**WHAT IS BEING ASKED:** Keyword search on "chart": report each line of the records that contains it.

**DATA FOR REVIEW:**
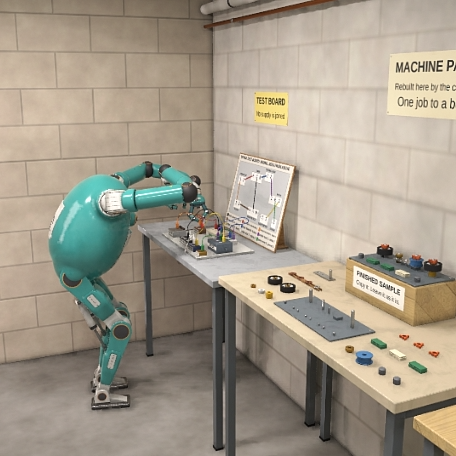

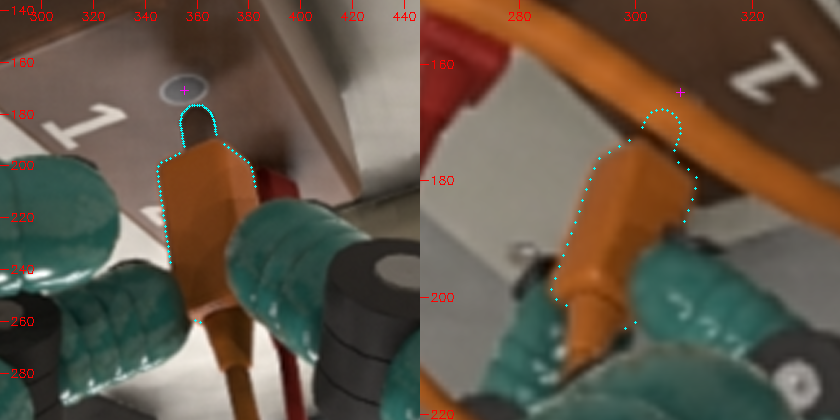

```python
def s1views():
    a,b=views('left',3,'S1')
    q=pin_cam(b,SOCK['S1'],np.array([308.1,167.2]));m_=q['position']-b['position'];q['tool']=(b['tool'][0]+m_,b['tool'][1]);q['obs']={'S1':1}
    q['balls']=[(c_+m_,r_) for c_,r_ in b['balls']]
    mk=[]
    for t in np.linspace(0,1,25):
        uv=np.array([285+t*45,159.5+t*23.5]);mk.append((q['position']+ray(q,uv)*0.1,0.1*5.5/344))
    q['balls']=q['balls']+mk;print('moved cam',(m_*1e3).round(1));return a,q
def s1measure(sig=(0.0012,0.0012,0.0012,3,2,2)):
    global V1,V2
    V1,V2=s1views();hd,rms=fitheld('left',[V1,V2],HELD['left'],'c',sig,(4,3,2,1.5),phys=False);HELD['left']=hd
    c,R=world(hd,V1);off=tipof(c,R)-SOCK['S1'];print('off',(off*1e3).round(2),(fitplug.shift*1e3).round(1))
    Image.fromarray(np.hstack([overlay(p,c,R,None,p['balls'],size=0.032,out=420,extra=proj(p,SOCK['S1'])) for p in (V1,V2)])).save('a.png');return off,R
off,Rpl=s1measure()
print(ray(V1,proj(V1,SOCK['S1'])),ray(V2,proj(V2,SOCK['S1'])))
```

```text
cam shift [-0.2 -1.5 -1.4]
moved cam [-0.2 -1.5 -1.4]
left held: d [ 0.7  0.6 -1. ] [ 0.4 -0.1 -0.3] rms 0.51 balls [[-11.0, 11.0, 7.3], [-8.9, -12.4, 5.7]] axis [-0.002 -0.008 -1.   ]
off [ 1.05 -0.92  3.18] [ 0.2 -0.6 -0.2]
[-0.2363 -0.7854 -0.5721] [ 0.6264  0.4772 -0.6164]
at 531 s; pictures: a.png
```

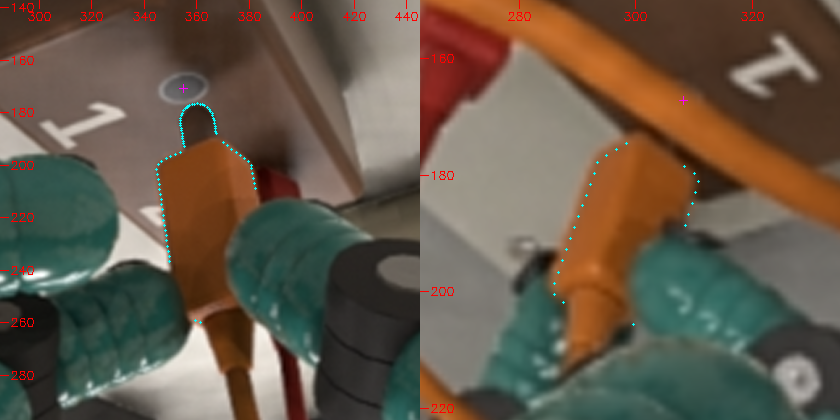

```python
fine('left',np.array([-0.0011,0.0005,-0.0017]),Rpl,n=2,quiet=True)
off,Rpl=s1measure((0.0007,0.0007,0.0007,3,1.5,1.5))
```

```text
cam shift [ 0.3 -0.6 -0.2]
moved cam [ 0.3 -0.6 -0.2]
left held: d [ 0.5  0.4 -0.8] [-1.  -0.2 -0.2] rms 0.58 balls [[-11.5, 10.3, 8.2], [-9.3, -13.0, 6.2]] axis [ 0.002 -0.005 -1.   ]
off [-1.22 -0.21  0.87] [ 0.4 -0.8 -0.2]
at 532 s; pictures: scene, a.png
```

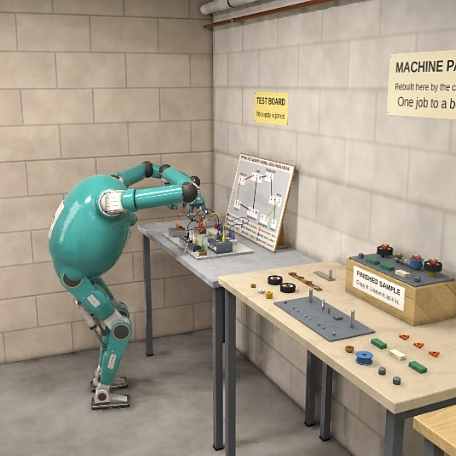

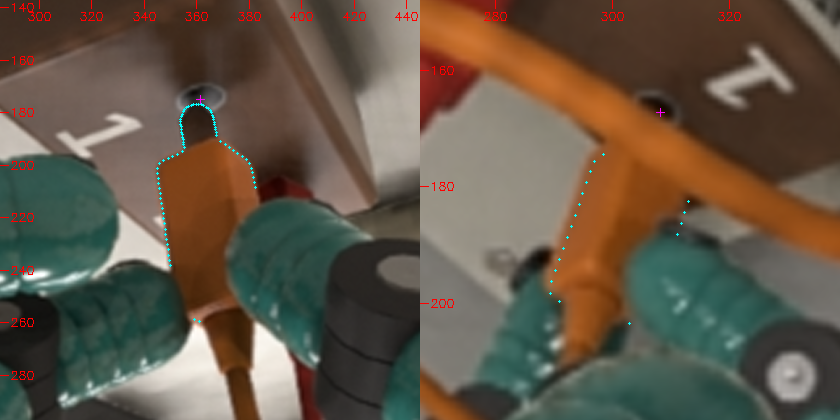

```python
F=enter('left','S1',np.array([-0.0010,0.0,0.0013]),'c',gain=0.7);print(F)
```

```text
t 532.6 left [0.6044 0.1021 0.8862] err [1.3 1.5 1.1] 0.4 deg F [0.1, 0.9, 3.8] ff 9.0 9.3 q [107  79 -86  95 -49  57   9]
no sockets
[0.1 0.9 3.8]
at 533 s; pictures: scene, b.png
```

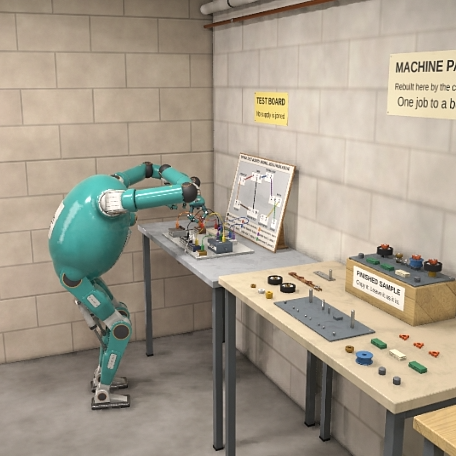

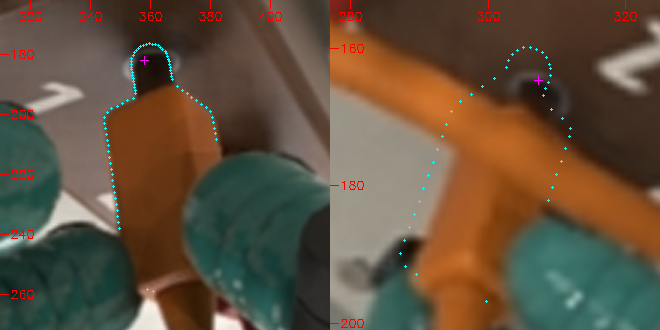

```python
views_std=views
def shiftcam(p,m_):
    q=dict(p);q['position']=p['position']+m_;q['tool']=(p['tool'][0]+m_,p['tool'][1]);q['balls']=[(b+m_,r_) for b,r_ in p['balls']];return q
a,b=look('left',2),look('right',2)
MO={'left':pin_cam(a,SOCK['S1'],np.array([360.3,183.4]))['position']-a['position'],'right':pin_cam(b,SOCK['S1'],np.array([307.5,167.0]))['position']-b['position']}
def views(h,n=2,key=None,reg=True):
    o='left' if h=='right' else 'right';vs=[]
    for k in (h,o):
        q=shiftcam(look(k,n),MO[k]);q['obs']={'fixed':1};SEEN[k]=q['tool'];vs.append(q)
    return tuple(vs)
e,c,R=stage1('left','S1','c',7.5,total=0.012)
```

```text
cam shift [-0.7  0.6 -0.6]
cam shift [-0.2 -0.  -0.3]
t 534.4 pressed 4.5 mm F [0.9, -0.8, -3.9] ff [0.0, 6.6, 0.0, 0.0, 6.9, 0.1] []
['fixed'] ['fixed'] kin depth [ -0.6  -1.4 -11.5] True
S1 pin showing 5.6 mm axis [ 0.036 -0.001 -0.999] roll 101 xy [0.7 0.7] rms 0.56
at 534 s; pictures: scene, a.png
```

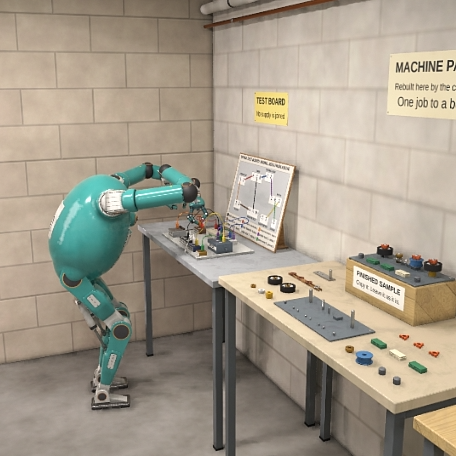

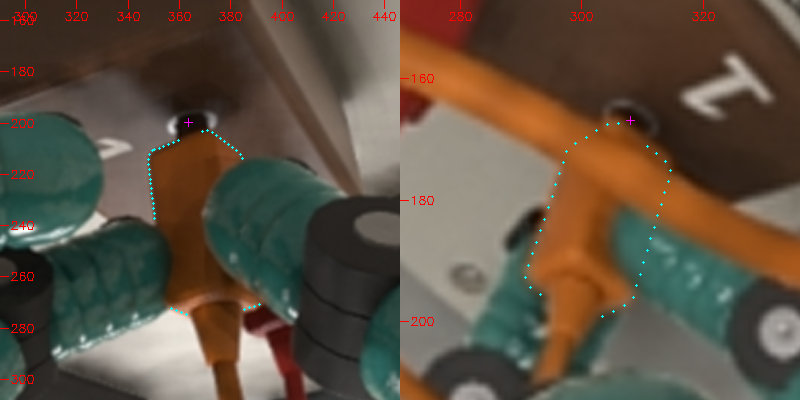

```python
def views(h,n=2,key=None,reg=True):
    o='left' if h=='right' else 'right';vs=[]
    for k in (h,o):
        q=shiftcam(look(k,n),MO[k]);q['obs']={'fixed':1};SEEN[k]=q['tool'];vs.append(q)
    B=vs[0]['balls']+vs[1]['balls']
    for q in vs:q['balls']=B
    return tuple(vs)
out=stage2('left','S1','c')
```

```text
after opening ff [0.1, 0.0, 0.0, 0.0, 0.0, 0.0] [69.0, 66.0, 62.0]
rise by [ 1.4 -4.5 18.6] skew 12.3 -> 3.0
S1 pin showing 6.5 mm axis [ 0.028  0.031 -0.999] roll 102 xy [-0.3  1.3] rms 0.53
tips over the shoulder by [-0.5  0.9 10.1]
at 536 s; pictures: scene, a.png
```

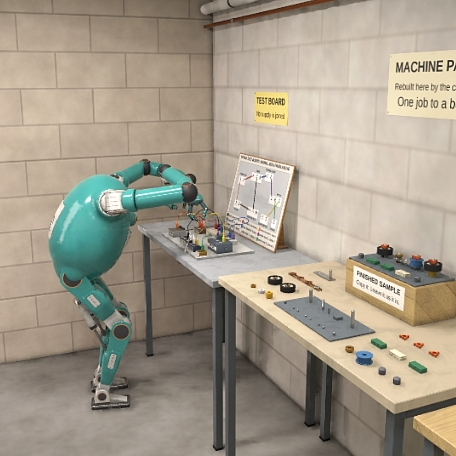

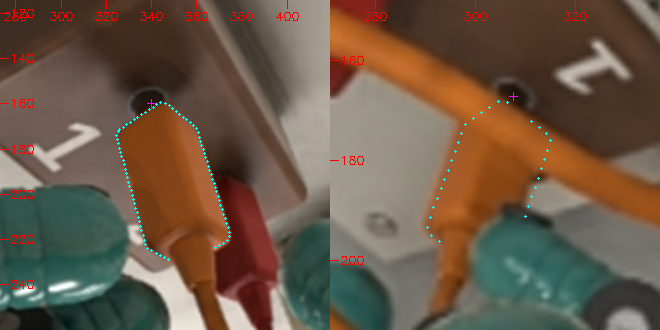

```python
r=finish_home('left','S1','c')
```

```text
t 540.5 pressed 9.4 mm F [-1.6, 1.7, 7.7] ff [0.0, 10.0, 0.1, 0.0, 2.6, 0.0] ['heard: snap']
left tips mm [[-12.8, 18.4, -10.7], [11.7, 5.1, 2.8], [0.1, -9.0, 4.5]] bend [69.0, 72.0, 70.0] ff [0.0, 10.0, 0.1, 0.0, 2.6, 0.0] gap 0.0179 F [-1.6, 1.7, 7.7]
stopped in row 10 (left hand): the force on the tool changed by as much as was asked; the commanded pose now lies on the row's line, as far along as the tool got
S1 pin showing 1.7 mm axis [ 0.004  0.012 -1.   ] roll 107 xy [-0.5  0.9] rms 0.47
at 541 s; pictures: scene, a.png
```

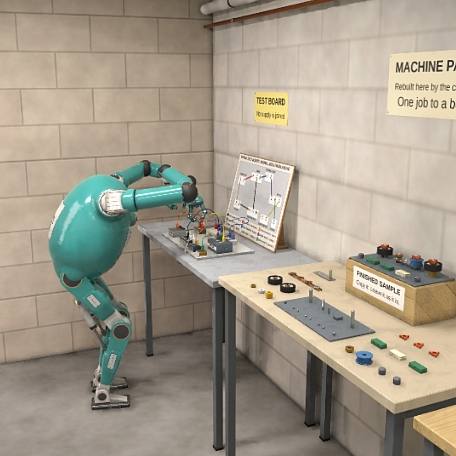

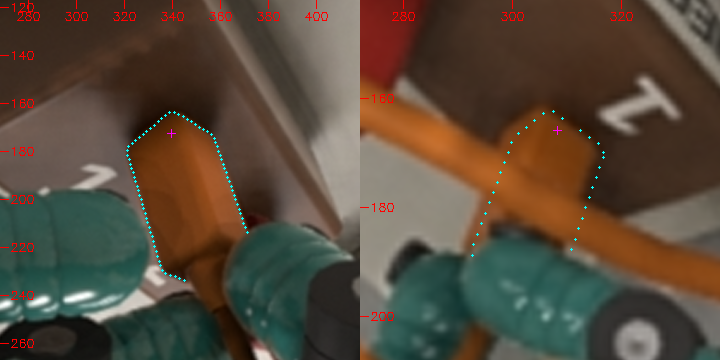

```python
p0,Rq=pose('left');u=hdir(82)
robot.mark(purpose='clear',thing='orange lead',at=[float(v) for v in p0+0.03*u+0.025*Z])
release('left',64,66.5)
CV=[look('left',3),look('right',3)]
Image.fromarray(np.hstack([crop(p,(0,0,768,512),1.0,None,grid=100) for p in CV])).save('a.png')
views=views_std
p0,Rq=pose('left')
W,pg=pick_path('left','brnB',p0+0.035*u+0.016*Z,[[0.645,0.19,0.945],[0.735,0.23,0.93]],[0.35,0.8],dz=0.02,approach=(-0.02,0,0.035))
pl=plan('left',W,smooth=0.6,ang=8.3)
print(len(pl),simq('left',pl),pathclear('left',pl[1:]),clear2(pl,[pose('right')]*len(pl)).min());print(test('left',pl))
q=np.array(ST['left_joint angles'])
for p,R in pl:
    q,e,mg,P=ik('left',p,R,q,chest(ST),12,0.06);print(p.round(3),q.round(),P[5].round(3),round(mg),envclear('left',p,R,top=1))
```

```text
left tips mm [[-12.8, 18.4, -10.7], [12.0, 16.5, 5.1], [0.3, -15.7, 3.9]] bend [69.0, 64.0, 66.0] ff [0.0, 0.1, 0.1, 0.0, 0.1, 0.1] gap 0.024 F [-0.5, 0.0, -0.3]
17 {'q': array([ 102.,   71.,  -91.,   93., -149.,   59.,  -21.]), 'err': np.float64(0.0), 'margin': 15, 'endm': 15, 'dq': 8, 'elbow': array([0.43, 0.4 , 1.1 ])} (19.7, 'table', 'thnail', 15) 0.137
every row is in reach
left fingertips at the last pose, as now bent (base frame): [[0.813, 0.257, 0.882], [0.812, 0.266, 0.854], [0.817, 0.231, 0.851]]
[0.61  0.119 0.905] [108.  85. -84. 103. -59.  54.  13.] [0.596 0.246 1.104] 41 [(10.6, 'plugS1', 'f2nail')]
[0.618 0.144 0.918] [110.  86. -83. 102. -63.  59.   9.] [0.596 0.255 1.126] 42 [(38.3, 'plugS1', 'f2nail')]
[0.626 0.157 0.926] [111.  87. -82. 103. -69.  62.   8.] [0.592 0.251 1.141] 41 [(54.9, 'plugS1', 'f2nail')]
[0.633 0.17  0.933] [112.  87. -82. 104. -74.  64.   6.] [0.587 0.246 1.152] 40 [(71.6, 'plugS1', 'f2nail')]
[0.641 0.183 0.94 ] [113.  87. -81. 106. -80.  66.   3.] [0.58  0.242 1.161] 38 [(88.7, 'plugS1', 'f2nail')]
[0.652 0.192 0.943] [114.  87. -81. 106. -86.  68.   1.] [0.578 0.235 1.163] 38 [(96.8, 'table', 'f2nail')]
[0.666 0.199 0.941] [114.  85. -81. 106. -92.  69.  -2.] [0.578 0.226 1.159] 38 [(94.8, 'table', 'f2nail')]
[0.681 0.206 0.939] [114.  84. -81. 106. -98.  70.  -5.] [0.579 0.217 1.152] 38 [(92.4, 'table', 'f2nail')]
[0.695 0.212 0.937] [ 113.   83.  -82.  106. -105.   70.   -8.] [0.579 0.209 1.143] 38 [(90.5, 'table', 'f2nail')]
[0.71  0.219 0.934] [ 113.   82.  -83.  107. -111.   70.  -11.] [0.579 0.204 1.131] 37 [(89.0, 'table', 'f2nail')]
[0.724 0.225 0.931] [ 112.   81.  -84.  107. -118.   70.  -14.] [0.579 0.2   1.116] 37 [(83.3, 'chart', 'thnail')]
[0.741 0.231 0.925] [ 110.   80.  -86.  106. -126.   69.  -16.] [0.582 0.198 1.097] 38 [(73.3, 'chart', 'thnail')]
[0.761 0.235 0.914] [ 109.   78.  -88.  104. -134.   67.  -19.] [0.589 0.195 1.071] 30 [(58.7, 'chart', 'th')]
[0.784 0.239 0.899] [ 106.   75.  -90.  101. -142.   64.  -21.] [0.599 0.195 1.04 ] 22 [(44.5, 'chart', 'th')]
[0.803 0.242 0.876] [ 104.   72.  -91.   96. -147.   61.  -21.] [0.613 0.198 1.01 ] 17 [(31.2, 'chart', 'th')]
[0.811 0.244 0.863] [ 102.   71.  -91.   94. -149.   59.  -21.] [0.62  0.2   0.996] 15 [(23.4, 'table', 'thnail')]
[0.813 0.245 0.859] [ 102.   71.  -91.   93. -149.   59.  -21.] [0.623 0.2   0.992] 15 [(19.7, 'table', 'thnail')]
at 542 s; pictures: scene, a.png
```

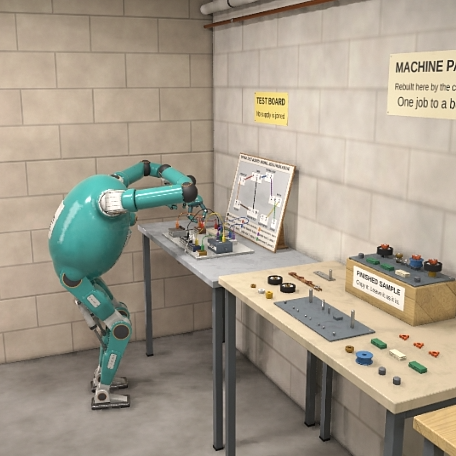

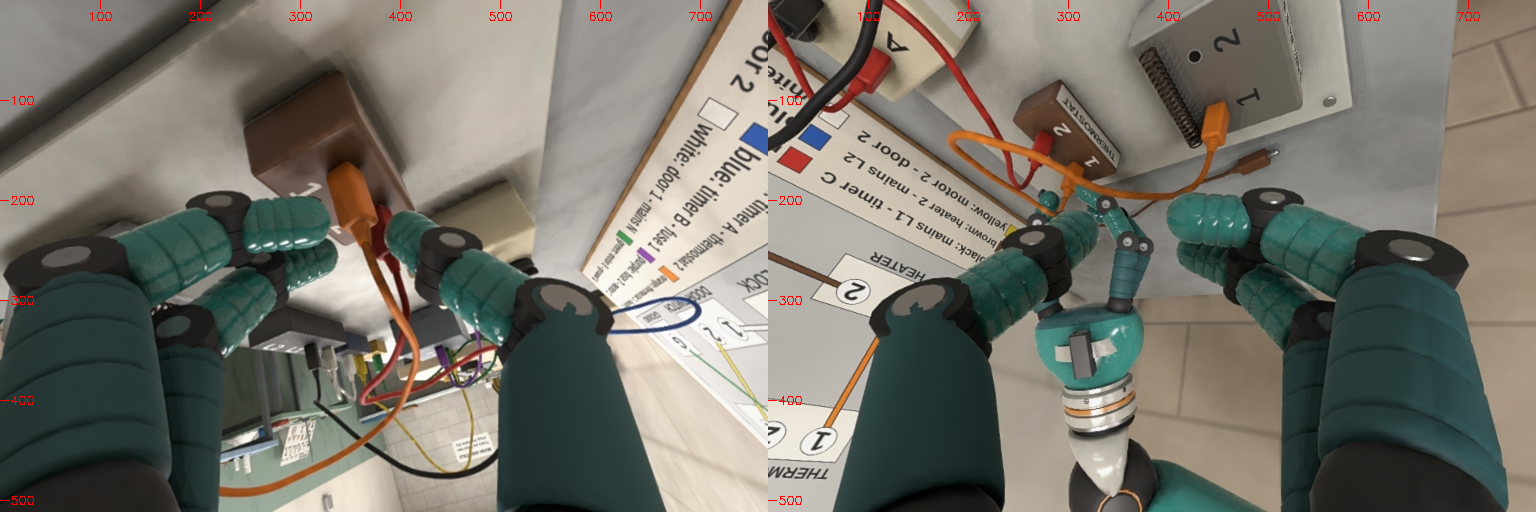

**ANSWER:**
[0.724 0.225 0.931] [ 112.   81.  -84.  107. -118.   70.  -14.] [0.579 0.2   1.116] 37 [(83.3, 'chart', 'thnail')]
[0.741 0.231 0.925] [ 110.   80.  -86.  106. -126.   69.  -16.] [0.582 0.198 1.097] 38 [(73.3, 'chart', 'thnail')]
[0.761 0.235 0.914] [ 109.   78.  -88.  104. -134.   67.  -19.] [0.589 0.195 1.071] 30 [(58.7, 'chart', 'th')]
[0.784 0.239 0.899] [ 106.   75.  -90.  101. -142.   64.  -21.] [0.599 0.195 1.04 ] 22 [(44.5, 'chart', 'th')]
[0.803 0.242 0.876] [ 104.   72.  -91.   96. -147.   61.  -21.] [0.613 0.198 1.01 ] 17 [(31.2, 'chart', 'th')]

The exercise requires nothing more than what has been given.